Volumes of Solids of Revolution

[f1player]

Use the disc method to determine the volume of the solid generated by revolving the region bounded by y = root(x), y=0 and x=4 about the line x=6

I'm completely stuck on this one. I've done it several times now and can't seem to find the right answer. Since there will be a hole in the shape created there will be an inner and outer radius. Am i correct?

I said: inner R = 2
outer R = 6-x = 6-y^2

is this where i'm wrong?

 

[soroban]

Hello, f1player!

Use the disc method to find the volume of the solid generated by revolving
the region bounded by: \(\displaystyle y\,=\,\sqrt{x},\:y\,=\,0,\:x\,=\,4\) about the line \(\displaystyle x\,=\,6\)

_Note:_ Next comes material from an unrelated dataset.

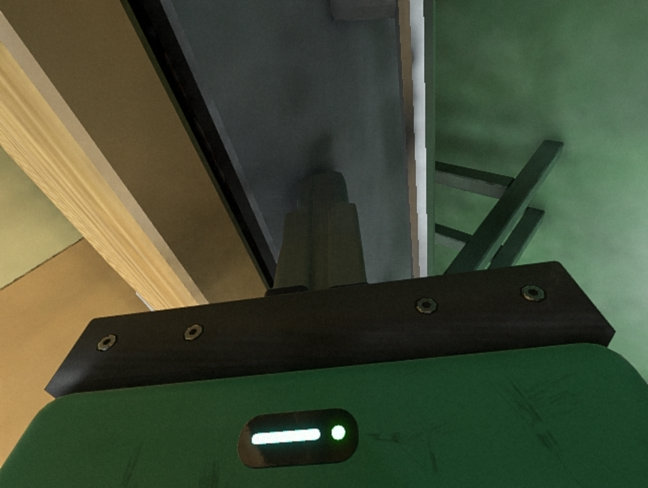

I said: inner \(\displaystyle R\:=\:2\)
. . . . .outer \(\displaystyle R\:=\:6\,-\,x\:=\:6\,-\,y^2\;\) . . . This is correct

There are still a number of possible errors in the set-up.

The integral should be: \(\displaystyle \:\pi\L\int\)\(\displaystyle \left[(6-y^2)^2\,-\,2^2\right]\,dy\)

The limits should be: \(\displaystyle \,y\,=\,0\) to \(\displaystyle y\,=\,2\)

The volume will be: \(\displaystyle \:\left[\pi\left(32y\,-\,4y^3\,+\,\frac{y^5}{5}\right)\,\right]^{^2}_{_0}\;=\;\L\frac{192\pi}{5}\)

 

[f1player]

Yes, thanks for that

Turns out I got the limits wrong

 

[galactus]

Just for kicks, we can do this with shells also.

\(\displaystyle \L\\2{\pi}\int_{0}^{4}(6-x)\sqrt{x}dx=\frac{192{\pi}}{5}\)

Actually, that's easier than discs. Probably why they wanted you to use discs.